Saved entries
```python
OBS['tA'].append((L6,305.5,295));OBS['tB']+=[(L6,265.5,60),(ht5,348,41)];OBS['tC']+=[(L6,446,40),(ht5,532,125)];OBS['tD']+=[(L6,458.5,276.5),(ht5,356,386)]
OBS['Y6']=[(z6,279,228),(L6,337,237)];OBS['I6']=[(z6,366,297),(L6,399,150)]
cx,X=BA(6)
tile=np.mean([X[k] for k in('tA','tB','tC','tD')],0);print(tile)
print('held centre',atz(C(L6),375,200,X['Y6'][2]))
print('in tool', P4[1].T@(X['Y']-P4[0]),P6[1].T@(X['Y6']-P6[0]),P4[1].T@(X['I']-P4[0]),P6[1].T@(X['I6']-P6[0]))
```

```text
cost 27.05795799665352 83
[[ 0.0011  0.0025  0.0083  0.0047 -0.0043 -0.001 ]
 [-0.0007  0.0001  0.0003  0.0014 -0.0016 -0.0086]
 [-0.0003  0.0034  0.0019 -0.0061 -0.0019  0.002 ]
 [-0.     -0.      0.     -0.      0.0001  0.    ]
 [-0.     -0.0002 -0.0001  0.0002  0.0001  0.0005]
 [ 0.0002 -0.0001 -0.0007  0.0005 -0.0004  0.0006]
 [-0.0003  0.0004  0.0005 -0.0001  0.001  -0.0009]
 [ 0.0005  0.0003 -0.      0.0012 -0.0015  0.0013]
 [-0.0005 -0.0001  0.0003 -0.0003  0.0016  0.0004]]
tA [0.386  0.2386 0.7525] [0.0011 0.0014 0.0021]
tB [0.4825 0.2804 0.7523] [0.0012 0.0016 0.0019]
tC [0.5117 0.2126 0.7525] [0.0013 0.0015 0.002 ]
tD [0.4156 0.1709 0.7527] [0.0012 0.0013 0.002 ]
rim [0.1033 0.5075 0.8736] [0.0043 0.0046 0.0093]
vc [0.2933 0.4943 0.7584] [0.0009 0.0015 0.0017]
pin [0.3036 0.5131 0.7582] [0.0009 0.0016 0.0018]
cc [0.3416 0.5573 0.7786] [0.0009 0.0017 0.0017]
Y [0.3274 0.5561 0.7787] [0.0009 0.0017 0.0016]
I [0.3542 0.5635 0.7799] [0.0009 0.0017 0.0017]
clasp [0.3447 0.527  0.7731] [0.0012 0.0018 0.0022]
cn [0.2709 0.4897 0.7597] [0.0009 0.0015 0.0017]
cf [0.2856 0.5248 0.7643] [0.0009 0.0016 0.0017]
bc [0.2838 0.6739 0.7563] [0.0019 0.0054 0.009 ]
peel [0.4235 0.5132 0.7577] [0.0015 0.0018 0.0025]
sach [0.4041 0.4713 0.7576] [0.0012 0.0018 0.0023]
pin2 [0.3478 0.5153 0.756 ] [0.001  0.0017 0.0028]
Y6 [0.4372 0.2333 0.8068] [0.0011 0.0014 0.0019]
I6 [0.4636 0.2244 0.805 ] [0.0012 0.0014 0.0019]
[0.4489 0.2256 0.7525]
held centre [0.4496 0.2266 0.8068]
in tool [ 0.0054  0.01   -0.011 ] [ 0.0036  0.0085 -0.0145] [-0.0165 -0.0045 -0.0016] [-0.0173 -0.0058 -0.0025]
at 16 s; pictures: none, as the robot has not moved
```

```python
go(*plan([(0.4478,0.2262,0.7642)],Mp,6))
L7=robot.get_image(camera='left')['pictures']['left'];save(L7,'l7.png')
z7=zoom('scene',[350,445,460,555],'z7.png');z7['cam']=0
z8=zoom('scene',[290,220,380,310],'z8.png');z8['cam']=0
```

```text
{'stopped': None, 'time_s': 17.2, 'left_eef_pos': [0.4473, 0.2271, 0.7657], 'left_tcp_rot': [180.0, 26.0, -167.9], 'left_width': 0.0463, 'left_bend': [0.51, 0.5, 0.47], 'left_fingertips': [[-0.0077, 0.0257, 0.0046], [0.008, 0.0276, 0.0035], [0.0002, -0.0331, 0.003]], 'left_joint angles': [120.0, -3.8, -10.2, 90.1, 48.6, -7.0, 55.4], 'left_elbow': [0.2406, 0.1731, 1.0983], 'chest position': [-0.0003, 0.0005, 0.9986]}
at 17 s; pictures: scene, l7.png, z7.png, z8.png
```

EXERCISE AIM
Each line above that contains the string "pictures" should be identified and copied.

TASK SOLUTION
at 16 s; pictures: none, as the robot has not moved
L7=robot.get_image(camera='left')['pictures']['left'];save(L7,'l7.png')
at 17 s; pictures: scene, l7.png, z7.png, z8.png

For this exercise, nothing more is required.